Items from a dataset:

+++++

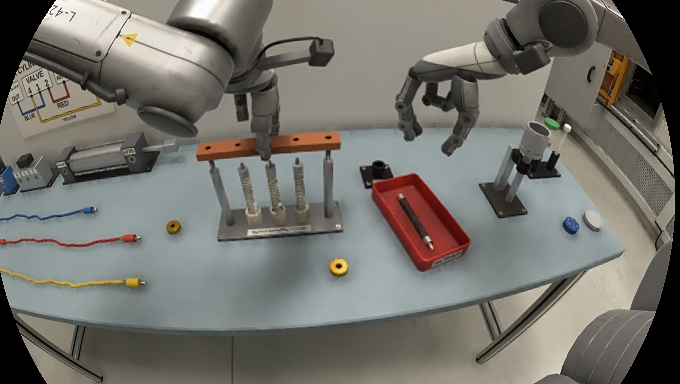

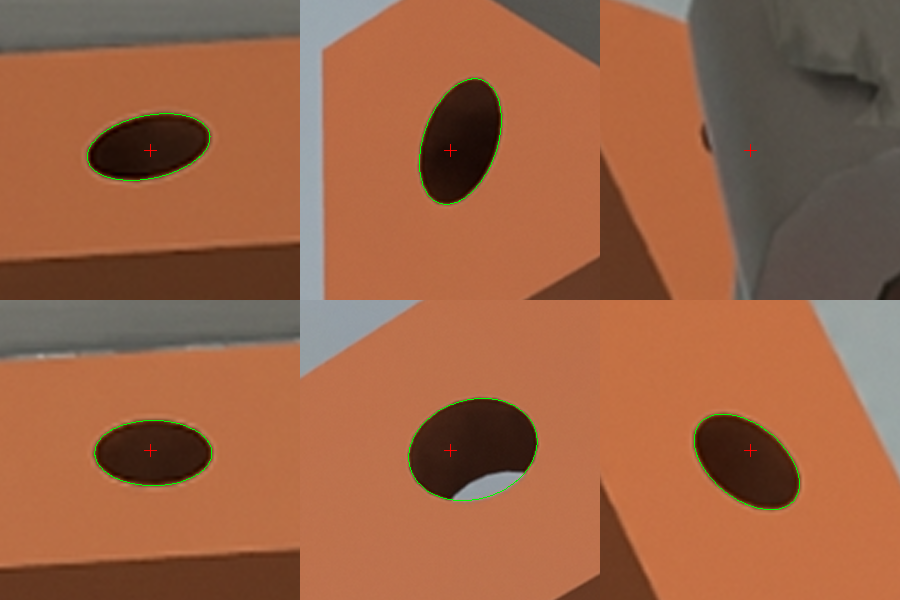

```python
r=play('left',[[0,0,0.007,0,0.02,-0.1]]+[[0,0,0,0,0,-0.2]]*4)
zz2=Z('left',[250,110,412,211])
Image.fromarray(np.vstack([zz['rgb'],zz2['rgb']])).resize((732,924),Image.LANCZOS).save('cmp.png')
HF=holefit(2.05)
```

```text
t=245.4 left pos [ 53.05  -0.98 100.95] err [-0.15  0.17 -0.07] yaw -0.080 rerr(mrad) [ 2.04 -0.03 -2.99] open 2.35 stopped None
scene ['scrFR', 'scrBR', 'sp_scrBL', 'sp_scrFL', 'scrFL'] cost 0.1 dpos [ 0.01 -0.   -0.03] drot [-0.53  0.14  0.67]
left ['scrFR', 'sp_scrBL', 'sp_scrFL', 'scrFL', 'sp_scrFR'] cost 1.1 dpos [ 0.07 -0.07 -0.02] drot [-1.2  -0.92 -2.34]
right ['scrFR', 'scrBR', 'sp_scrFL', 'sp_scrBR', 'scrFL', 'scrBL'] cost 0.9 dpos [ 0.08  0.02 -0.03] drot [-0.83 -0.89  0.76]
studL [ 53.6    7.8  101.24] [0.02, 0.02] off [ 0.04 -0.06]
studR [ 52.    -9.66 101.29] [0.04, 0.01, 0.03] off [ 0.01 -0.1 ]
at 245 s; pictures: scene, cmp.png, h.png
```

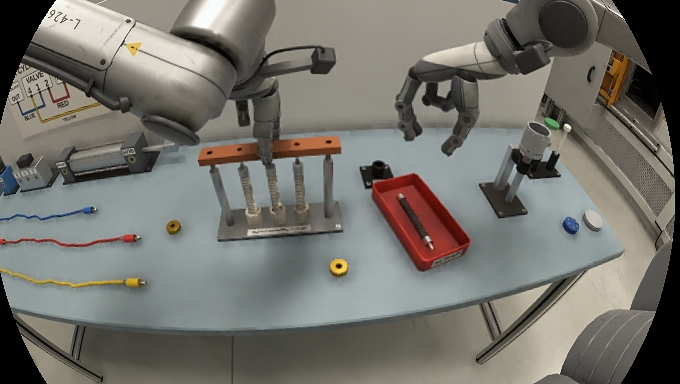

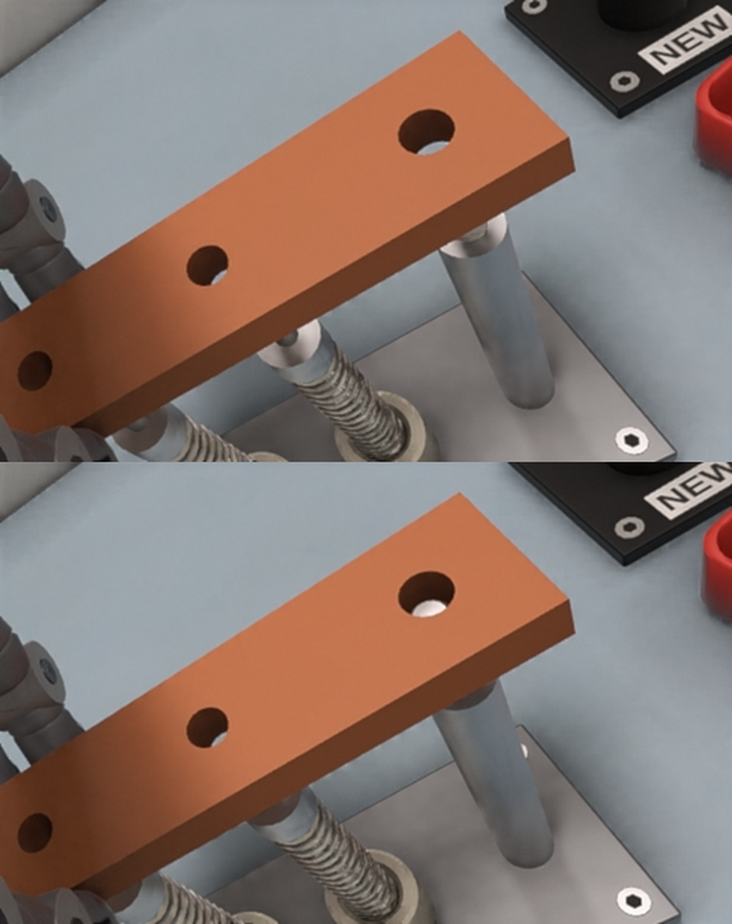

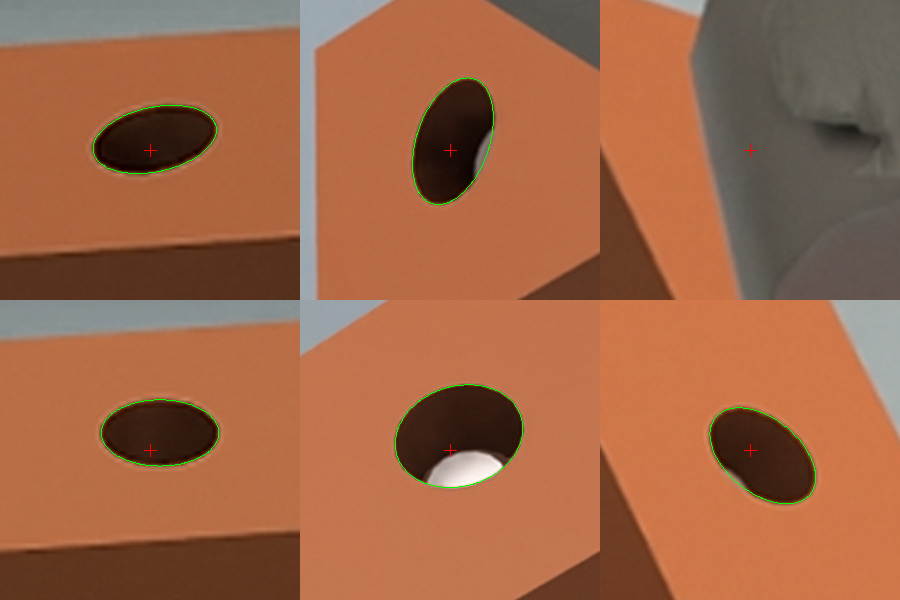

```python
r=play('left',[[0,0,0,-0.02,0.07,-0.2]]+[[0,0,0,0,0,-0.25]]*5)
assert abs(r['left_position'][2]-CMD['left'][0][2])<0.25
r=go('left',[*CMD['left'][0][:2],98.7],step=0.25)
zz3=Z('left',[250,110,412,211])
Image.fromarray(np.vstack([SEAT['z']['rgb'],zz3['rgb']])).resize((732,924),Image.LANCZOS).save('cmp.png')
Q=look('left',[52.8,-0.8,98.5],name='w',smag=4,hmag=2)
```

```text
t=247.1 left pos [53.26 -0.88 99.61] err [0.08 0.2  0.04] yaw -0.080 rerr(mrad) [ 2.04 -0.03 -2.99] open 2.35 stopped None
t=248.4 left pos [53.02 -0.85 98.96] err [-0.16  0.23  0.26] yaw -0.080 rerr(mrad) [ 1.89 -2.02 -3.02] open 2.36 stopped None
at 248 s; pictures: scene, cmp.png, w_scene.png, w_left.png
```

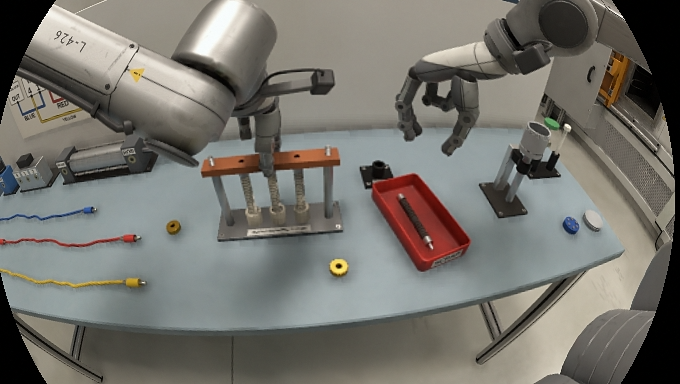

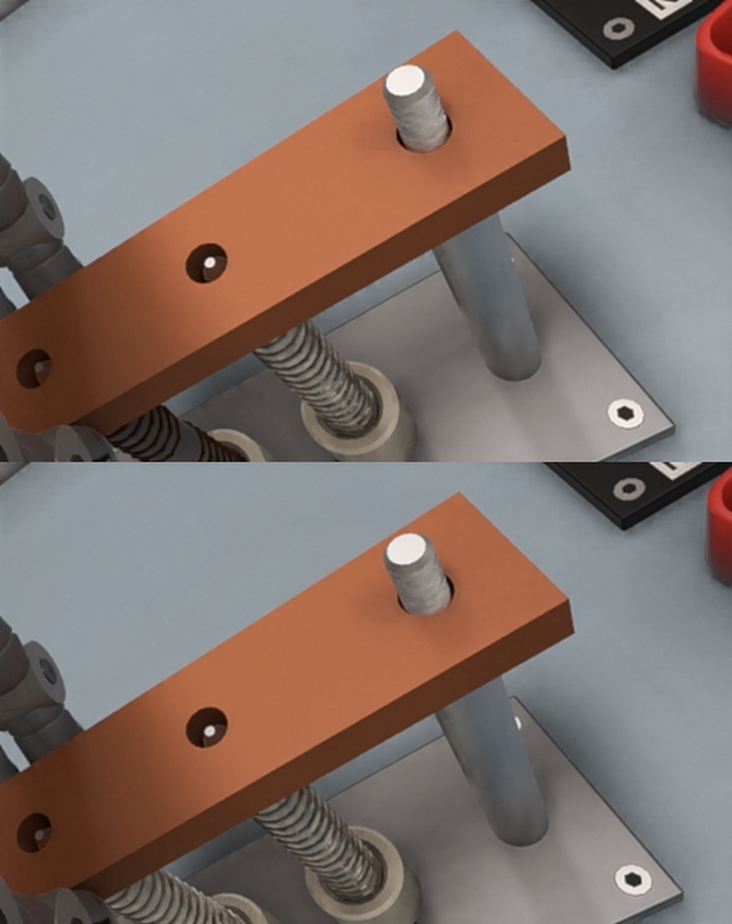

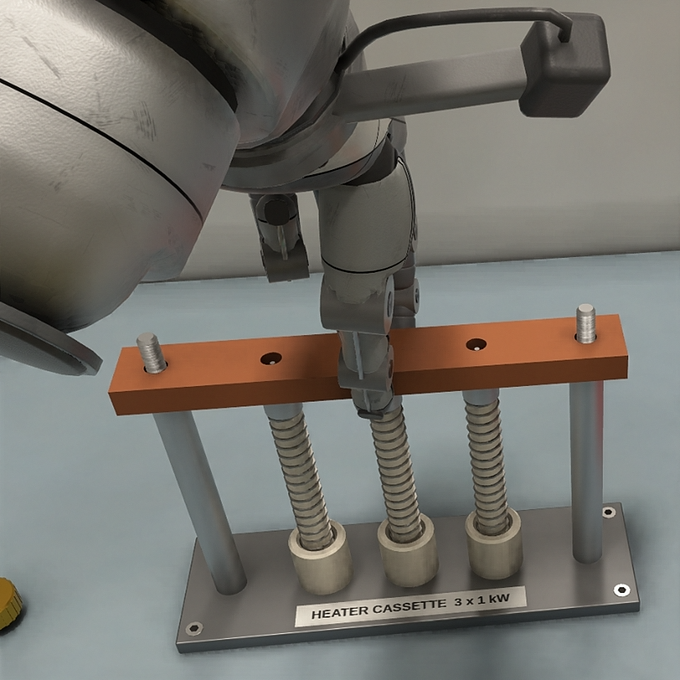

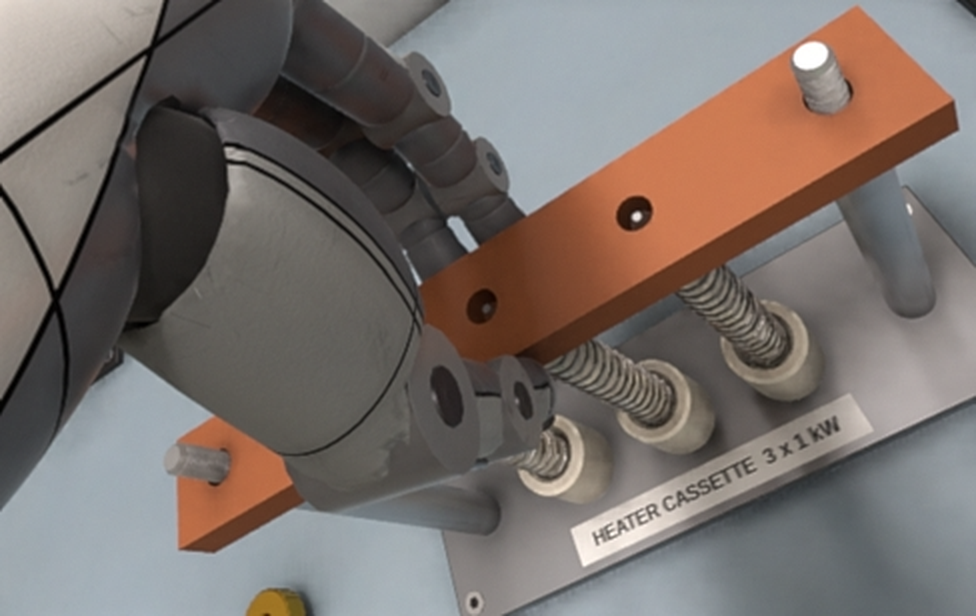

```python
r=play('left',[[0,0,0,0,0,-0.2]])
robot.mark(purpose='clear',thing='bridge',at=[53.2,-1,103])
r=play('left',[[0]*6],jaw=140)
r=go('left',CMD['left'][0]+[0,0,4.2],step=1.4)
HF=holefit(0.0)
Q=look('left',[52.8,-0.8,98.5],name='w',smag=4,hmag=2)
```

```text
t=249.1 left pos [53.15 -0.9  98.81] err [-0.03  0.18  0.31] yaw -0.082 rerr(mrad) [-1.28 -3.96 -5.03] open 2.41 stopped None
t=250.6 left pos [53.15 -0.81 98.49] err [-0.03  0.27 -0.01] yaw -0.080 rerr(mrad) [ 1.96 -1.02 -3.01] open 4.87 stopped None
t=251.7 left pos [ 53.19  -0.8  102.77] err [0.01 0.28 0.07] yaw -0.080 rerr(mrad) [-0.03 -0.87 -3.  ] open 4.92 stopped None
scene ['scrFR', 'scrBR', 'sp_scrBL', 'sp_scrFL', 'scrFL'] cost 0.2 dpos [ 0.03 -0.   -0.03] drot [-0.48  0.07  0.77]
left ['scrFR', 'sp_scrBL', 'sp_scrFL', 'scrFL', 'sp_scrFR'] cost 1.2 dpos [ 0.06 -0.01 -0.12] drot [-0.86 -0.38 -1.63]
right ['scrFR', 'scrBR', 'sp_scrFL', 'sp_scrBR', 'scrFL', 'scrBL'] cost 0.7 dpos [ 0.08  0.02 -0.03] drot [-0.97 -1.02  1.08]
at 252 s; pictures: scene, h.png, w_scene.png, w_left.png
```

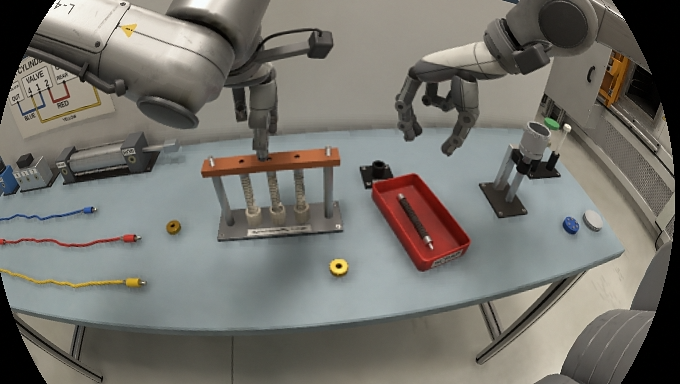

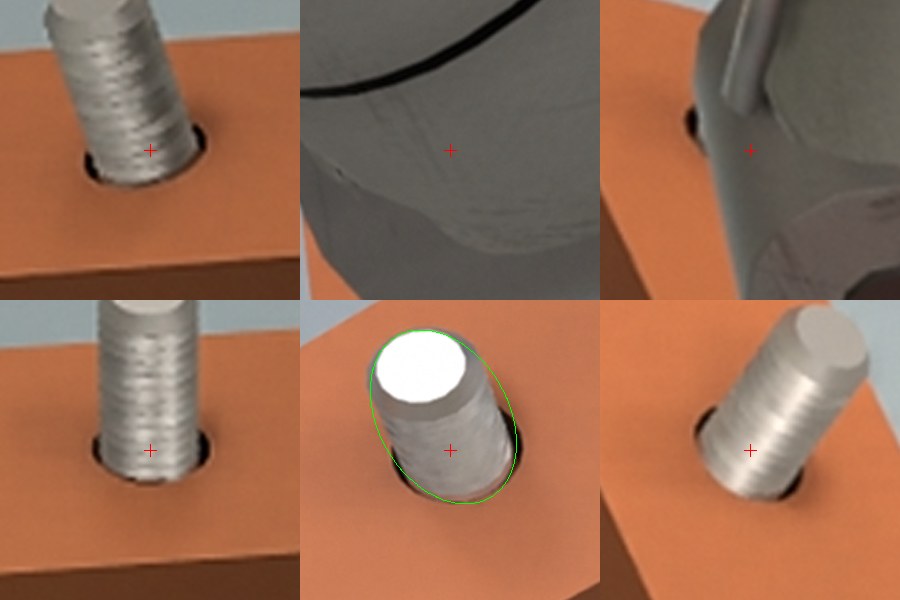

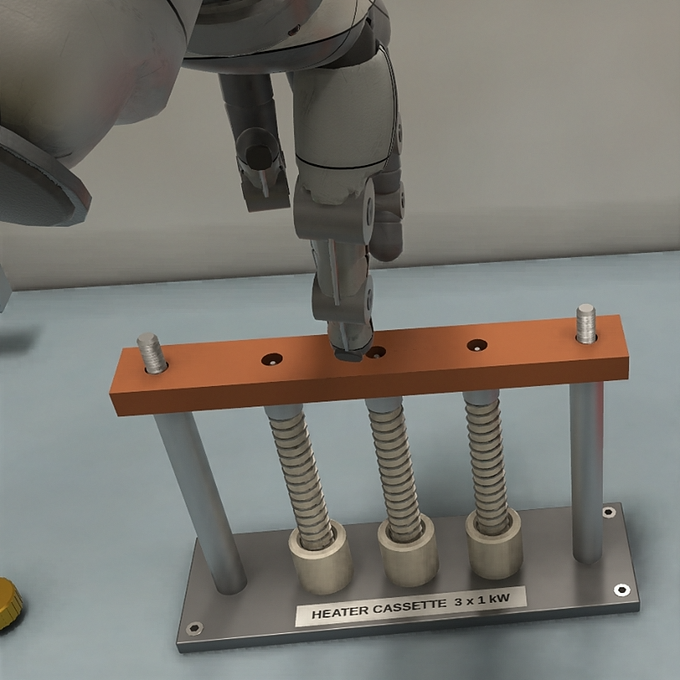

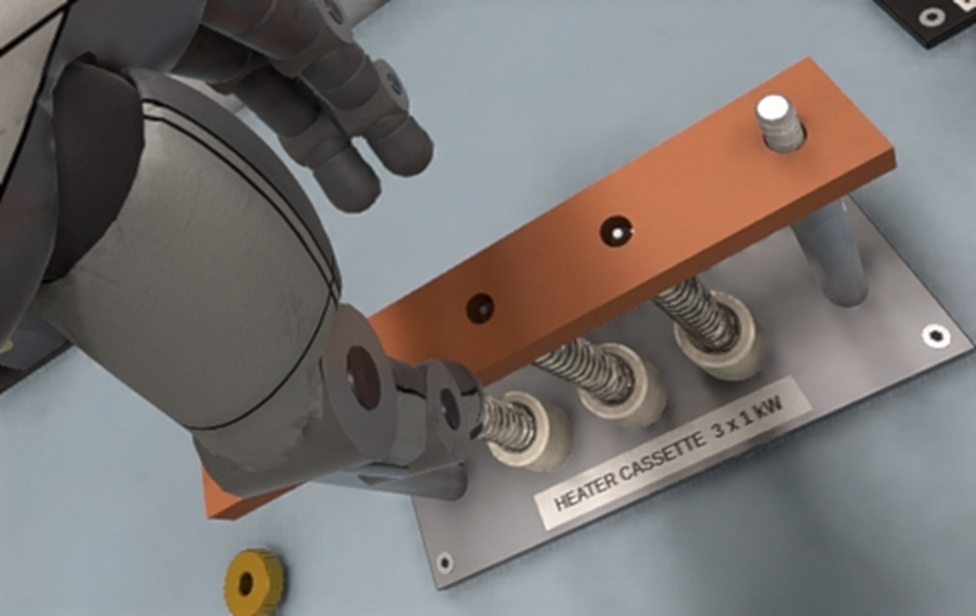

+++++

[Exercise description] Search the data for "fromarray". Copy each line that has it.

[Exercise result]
Image.fromarray(np.vstack([zz['rgb'],zz2['rgb']])).resize((732,924),Image.LANCZOS).save('cmp.png')
Image.fromarray(np.vstack([SEAT['z']['rgb'],zz3['rgb']])).resize((732,924),Image.LANCZOS).save('cmp.png')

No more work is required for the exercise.